Over the weekend, a 143-minute documentary criticizing China’s environmental policy went viral in China, accumulating nearly 100 million views on popular Chinese video hosting sites since its release online on Saturday.

In “Under the Dome,” former Chinese state TV broadcaster Chai Jing weaves together her concern for her infant daughter, who was born with a benign tumor that required surgery, with China’s reliance on fossil fuels. The documentary arrives just days before China’s annual National People’s Congress, where pollution is at the top of the agenda, and has met with widespread praise from ordinary citizens and governmental officials alike. Chen Jining, China’s new minister of environmental position—who only took his post last Friday—praised the documentary as China’s Silent Spring, Rachel Carson’s seminal 1962 book that ignited America’s environmental movement. 

“You don’t have any choice about breathing. There’s no way to avoid it,” Chai tells the live audience in the documentary. “To be honest, I’m not afraid of death. I just don’t want to live like this.” 

In one particularly harrowing scene, the camera follows the surgery of a 50-something lung cancer patient. The woman was not a smoker, but the piece of lymph node the doctor removed was thoroughly black. 

Despite the buzz, the documentary comes as less of a surprise given China’s dramatic shift on pollution in recent years. As recently as 2011, state media still blamed “fog” rather than smog for poor visibility in China’s cities, and state meteorologists insisted “heavy fog” was “a normal climate condition in Beijing.” As denial became increasingly untenable, the Chinese government has taken action, signing a historic climate deal with the U.S. in November last year and cutting emissions at home. Since the government has taken action on pollution, it’s become an issue Chinese citizens are permitted to complain about. Chai herself is no dissident. A former state TV reporter, she likely cleared the documentary with important figures in the government before releasing it.

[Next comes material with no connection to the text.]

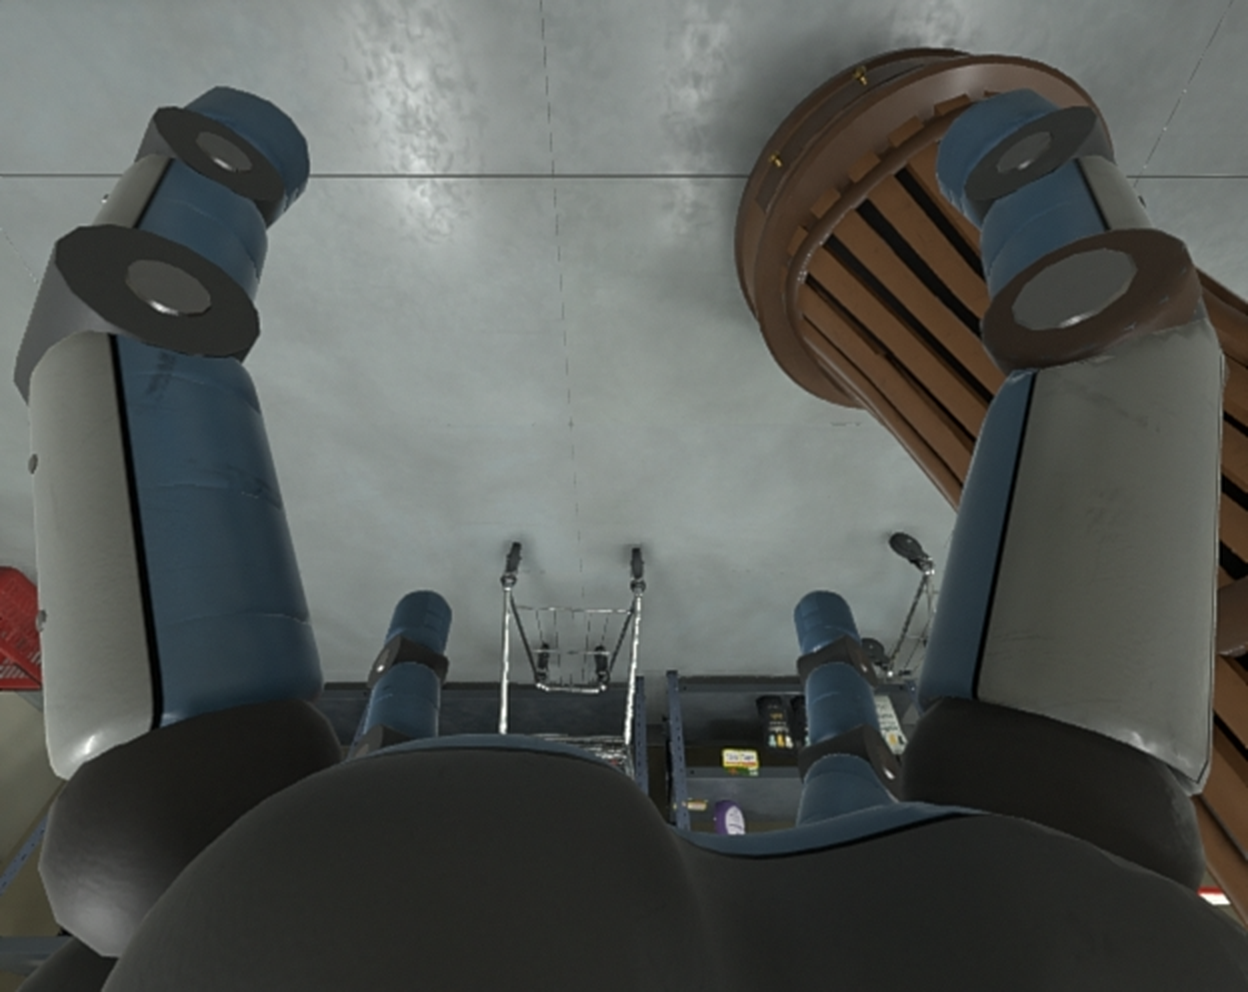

The government has not allowed the criticism to go unchecked. The Wall Street Journal reported that China’s propaganda authorities told media outlets on Sunday to stop covering the video and to pull existing articles from their sites. The documentary itself remains online. The Chinese government frequently aims for this delicate balance between allowing criticism and preventing widespread dissent. In August 2014, a Harvard University researcher found China's Internet censors, who may number up to 250,000, do not screen for all criticism, but clamp down on speech with "collective action potential"—that is, any content that may mobilize mass protests in the real world. The same rule applies for "Under the Dome."